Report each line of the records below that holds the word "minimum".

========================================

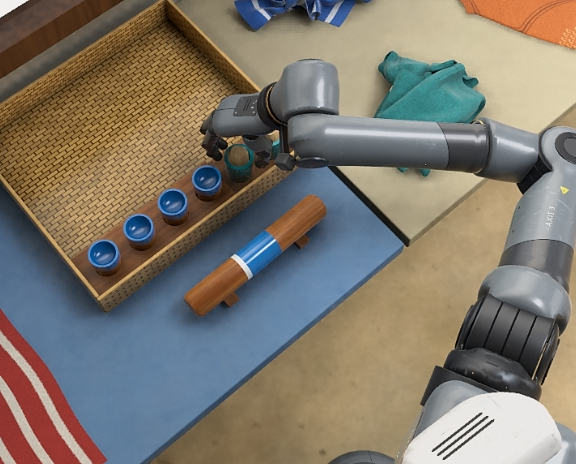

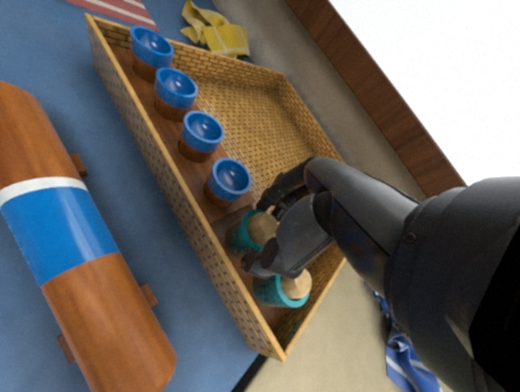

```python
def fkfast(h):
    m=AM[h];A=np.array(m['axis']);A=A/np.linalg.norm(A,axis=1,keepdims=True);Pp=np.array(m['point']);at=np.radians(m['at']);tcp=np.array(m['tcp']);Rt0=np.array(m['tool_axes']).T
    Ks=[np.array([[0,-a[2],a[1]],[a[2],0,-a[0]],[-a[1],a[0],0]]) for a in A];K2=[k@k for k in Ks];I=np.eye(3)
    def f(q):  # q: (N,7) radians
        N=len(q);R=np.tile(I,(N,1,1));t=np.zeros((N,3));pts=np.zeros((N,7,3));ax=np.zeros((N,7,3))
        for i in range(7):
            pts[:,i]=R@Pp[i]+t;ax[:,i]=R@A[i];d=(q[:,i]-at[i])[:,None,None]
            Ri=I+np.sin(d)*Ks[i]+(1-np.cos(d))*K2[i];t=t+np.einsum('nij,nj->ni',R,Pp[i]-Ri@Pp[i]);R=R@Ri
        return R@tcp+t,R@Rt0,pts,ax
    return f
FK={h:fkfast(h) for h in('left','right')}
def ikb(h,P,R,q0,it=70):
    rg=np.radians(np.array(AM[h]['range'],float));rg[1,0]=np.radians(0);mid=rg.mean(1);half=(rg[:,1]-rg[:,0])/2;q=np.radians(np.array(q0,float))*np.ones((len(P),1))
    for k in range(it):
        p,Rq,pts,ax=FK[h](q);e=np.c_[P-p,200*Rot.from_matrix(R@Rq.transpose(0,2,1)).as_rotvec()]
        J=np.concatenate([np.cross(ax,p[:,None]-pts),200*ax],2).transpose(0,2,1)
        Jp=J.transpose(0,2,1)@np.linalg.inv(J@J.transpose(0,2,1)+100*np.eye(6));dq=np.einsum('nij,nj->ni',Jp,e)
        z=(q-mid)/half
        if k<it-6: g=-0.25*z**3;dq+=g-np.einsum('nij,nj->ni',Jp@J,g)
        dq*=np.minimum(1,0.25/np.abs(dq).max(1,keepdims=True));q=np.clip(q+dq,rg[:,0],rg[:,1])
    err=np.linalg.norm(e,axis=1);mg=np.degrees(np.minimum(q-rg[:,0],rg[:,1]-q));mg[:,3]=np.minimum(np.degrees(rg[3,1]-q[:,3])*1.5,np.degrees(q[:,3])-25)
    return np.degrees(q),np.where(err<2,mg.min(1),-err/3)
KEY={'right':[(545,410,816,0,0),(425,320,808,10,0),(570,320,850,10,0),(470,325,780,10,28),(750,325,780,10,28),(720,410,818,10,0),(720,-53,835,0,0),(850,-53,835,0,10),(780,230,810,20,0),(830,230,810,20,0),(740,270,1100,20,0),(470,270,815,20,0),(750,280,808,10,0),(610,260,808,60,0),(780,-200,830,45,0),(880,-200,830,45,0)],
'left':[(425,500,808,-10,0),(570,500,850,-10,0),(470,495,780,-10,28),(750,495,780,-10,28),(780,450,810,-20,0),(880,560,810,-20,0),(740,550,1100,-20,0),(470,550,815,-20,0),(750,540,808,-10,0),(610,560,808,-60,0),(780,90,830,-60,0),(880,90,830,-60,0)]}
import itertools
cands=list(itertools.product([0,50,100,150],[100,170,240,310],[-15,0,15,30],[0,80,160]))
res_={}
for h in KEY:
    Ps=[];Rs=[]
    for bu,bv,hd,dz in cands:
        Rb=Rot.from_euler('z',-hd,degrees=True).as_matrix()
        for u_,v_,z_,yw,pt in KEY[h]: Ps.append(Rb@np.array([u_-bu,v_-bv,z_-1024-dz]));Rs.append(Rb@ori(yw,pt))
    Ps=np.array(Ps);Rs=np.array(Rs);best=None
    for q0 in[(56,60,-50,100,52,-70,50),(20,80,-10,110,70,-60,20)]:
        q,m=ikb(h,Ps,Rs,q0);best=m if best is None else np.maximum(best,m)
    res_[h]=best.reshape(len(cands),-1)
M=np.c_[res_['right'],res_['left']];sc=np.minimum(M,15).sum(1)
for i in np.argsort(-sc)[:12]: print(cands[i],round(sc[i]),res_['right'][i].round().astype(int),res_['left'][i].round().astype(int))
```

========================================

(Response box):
        dq*=np.minimum(1,0.25/np.abs(dq).max(1,keepdims=True));q=np.clip(q+dq,rg[:,0],rg[:,1])
    err=np.linalg.norm(e,axis=1);mg=np.degrees(np.minimum(q-rg[:,0],rg[:,1]-q));mg[:,3]=np.minimum(np.degrees(rg[3,1]-q[:,3])*1.5,np.degrees(q[:,3])-25)
M=np.c_[res_['right'],res_['left']];sc=np.minimum(M,15).sum(1)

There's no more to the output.